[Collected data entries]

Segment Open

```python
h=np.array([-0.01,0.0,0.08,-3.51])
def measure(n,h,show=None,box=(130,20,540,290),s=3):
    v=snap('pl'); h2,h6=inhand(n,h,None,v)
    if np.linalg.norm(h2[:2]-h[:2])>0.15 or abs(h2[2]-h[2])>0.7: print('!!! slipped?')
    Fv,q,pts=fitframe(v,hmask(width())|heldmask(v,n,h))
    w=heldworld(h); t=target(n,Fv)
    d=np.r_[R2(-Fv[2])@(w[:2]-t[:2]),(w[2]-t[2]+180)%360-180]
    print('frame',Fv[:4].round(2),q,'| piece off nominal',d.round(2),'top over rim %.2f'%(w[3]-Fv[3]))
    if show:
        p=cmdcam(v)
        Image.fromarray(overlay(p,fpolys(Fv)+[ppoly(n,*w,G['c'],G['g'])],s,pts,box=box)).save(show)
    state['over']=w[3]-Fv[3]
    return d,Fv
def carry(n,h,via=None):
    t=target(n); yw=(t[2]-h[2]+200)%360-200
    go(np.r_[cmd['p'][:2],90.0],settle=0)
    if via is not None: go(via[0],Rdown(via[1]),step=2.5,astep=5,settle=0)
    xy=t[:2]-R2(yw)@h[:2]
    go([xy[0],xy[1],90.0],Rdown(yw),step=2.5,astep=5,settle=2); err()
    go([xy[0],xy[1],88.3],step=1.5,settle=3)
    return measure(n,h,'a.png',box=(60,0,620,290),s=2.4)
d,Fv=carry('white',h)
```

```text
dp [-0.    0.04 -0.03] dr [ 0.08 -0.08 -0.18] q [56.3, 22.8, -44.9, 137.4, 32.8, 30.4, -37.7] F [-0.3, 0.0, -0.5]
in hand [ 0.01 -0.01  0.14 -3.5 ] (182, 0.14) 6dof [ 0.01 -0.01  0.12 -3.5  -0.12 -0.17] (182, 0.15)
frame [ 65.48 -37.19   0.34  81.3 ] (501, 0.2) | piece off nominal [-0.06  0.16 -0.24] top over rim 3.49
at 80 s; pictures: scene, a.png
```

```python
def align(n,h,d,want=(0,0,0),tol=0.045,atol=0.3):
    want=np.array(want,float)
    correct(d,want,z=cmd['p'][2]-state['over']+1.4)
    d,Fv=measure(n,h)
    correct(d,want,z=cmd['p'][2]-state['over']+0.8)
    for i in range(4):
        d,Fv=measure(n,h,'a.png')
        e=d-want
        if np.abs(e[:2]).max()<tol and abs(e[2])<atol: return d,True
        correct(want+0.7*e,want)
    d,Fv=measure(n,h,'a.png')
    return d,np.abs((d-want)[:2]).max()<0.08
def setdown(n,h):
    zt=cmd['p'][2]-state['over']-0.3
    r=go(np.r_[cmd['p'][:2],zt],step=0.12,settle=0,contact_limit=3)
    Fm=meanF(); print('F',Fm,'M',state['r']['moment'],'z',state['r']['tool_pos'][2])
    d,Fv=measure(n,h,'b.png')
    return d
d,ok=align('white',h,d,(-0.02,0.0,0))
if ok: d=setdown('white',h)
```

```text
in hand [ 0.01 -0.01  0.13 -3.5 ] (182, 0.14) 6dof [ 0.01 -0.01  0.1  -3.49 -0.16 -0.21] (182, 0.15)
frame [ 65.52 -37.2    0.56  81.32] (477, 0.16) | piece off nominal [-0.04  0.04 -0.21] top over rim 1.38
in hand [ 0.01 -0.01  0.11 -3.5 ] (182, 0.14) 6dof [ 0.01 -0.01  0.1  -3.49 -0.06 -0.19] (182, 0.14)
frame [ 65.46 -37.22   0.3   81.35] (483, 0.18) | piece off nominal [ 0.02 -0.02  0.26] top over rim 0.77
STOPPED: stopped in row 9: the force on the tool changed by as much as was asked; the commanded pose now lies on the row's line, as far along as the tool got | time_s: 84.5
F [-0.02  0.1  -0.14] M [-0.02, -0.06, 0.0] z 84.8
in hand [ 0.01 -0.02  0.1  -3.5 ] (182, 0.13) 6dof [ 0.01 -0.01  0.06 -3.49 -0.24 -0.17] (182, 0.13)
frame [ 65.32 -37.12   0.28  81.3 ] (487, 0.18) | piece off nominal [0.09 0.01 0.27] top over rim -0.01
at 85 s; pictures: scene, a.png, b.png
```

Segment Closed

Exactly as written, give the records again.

```python
h=np.array([-0.01,0.0,0.08,-3.51])
def measure(n,h,show=None,box=(130,20,540,290),s=3):
    v=snap('pl'); h2,h6=inhand(n,h,None,v)
    if np.linalg.norm(h2[:2]-h[:2])>0.15 or abs(h2[2]-h[2])>0.7: print('!!! slipped?')
    Fv,q,pts=fitframe(v,hmask(width())|heldmask(v,n,h))
    w=heldworld(h); t=target(n,Fv)
    d=np.r_[R2(-Fv[2])@(w[:2]-t[:2]),(w[2]-t[2]+180)%360-180]
    print('frame',Fv[:4].round(2),q,'| piece off nominal',d.round(2),'top over rim %.2f'%(w[3]-Fv[3]))
    if show:
        p=cmdcam(v)
        Image.fromarray(overlay(p,fpolys(Fv)+[ppoly(n,*w,G['c'],G['g'])],s,pts,box=box)).save(show)
    state['over']=w[3]-Fv[3]
    return d,Fv
def carry(n,h,via=None):
    t=target(n); yw=(t[2]-h[2]+200)%360-200
    go(np.r_[cmd['p'][:2],90.0],settle=0)
    if via is not None: go(via[0],Rdown(via[1]),step=2.5,astep=5,settle=0)
    xy=t[:2]-R2(yw)@h[:2]
    go([xy[0],xy[1],90.0],Rdown(yw),step=2.5,astep=5,settle=2); err()
    go([xy[0],xy[1],88.3],step=1.5,settle=3)
    return measure(n,h,'a.png',box=(60,0,620,290),s=2.4)
d,Fv=carry('white',h)
```

```text
dp [-0.    0.04 -0.03] dr [ 0.08 -0.08 -0.18] q [56.3, 22.8, -44.9, 137.4, 32.8, 30.4, -37.7] F [-0.3, 0.0, -0.5]
in hand [ 0.01 -0.01  0.14 -3.5 ] (182, 0.14) 6dof [ 0.01 -0.01  0.12 -3.5  -0.12 -0.17] (182, 0.15)
frame [ 65.48 -37.19   0.34  81.3 ] (501, 0.2) | piece off nominal [-0.06  0.16 -0.24] top over rim 3.49
at 80 s; pictures: scene, a.png
```

```python
def align(n,h,d,want=(0,0,0),tol=0.045,atol=0.3):
    want=np.array(want,float)
    correct(d,want,z=cmd['p'][2]-state['over']+1.4)
    d,Fv=measure(n,h)
    correct(d,want,z=cmd['p'][2]-state['over']+0.8)
    for i in range(4):
        d,Fv=measure(n,h,'a.png')
        e=d-want
        if np.abs(e[:2]).max()<tol and abs(e[2])<atol: return d,True
        correct(want+0.7*e,want)
    d,Fv=measure(n,h,'a.png')
    return d,np.abs((d-want)[:2]).max()<0.08
def setdown(n,h):
    zt=cmd['p'][2]-state['over']-0.3
    r=go(np.r_[cmd['p'][:2],zt],step=0.12,settle=0,contact_limit=3)
    Fm=meanF(); print('F',Fm,'M',state['r']['moment'],'z',state['r']['tool_pos'][2])
    d,Fv=measure(n,h,'b.png')
    return d
d,ok=align('white',h,d,(-0.02,0.0,0))
if ok: d=setdown('white',h)
```

```text
in hand [ 0.01 -0.01  0.13 -3.5 ] (182, 0.14) 6dof [ 0.01 -0.01  0.1  -3.49 -0.16 -0.21] (182, 0.15)
frame [ 65.52 -37.2    0.56  81.32] (477, 0.16) | piece off nominal [-0.04  0.04 -0.21] top over rim 1.38
in hand [ 0.01 -0.01  0.11 -3.5 ] (182, 0.14) 6dof [ 0.01 -0.01  0.1  -3.49 -0.06 -0.19] (182, 0.14)
frame [ 65.46 -37.22   0.3   81.35] (483, 0.18) | piece off nominal [ 0.02 -0.02  0.26] top over rim 0.77
STOPPED: stopped in row 9: the force on the tool changed by as much as was asked; the commanded pose now lies on the row's line, as far along as the tool got | time_s: 84.5
F [-0.02  0.1  -0.14] M [-0.02, -0.06, 0.0] z 84.8
in hand [ 0.01 -0.02  0.1  -3.5 ] (182, 0.13) 6dof [ 0.01 -0.01  0.06 -3.49 -0.24 -0.17] (182, 0.13)
frame [ 65.32 -37.12   0.28  81.3 ] (487, 0.18) | piece off nominal [0.09 0.01 0.27] top over rim -0.01
at 85 s; pictures: scene, a.png, b.png
```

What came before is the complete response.